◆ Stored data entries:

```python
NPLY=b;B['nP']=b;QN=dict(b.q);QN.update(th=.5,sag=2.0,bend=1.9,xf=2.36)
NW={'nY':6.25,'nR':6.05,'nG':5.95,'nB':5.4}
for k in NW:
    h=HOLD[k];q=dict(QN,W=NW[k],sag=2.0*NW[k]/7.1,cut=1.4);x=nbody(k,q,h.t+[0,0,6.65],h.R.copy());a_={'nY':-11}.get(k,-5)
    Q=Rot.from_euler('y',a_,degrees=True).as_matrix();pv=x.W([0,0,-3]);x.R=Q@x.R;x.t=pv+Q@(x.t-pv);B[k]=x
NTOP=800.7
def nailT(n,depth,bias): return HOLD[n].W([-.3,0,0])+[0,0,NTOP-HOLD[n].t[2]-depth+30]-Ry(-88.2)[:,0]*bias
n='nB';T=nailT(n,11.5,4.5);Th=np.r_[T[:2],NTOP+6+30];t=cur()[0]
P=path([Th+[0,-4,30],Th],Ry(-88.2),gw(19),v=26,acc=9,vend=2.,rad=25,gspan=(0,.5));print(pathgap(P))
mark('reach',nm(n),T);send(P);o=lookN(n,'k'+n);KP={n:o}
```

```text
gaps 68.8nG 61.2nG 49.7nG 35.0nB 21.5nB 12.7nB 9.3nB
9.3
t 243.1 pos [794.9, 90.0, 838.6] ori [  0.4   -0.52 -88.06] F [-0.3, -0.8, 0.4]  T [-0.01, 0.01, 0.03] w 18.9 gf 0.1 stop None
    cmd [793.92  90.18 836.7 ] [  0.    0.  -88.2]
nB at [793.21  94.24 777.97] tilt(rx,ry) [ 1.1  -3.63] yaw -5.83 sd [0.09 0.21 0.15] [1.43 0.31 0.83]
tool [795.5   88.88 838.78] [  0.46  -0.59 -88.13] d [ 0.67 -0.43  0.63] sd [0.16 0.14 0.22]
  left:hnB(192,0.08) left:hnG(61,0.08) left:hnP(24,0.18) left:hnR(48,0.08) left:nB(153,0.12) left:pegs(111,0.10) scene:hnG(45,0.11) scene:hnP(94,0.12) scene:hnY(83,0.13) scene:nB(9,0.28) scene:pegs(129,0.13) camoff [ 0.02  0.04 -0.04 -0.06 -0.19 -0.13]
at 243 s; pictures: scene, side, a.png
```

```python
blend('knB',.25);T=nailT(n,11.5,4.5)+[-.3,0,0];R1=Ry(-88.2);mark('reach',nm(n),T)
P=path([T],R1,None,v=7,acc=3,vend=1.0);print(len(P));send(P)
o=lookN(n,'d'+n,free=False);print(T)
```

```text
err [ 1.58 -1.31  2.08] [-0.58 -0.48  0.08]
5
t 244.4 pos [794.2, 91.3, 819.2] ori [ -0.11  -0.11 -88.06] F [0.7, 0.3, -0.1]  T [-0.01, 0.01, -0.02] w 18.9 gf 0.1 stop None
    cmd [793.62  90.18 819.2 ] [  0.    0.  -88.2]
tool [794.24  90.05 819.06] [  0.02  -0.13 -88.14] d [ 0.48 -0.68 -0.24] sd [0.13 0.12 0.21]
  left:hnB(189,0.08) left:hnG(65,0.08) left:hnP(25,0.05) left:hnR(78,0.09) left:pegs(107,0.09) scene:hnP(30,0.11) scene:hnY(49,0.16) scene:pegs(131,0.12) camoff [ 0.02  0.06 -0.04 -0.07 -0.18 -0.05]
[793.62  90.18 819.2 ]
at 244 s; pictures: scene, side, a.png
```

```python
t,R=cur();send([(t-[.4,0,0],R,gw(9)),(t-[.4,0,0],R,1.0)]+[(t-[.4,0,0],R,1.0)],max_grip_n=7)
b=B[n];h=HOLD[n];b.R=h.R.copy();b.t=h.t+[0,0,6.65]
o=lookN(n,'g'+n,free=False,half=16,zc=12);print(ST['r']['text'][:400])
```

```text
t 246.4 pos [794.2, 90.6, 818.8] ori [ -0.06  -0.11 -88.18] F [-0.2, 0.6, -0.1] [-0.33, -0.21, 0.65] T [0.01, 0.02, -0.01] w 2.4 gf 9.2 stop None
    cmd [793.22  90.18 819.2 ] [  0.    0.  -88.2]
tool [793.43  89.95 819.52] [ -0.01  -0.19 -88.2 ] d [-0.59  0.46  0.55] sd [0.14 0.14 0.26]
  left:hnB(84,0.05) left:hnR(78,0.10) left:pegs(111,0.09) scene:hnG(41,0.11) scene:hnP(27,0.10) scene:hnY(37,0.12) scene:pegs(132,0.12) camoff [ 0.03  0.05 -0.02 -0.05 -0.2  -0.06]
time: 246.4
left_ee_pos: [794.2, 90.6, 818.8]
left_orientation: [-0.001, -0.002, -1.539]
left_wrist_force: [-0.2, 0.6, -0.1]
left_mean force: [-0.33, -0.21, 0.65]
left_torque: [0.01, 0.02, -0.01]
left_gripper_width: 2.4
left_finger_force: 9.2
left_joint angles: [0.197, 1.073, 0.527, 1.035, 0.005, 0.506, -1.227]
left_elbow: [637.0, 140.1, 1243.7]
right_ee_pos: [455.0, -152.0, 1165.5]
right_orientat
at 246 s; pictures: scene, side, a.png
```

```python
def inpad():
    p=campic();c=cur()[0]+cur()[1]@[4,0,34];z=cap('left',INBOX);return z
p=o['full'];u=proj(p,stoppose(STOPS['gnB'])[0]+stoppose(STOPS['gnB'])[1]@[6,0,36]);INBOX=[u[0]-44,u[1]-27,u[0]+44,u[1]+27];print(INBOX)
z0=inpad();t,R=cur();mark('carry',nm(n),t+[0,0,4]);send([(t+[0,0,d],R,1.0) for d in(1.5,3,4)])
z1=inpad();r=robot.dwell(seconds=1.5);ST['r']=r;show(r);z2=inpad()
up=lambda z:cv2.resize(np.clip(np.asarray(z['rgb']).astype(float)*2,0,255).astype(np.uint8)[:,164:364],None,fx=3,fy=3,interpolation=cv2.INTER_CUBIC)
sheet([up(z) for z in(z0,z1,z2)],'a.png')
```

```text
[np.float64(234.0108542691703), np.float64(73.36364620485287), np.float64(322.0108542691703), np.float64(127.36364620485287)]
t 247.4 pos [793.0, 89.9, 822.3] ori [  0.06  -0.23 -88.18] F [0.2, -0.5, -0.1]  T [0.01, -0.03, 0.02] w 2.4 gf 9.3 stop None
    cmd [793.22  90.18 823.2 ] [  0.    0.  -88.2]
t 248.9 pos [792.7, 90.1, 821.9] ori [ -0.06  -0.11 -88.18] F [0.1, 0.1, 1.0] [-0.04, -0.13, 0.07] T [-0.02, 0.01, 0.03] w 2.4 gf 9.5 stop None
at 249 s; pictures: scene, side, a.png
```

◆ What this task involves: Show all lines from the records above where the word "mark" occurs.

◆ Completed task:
mark('reach',nm(n),T);send(P);o=lookN(n,'k'+n);KP={n:o}
blend('knB',.25);T=nailT(n,11.5,4.5)+[-.3,0,0];R1=Ry(-88.2);mark('reach',nm(n),T)
z0=inpad();t,R=cur();mark('carry',nm(n),t+[0,0,4]);send([(t+[0,0,d],R,1.0) for d in(1.5,3,4)])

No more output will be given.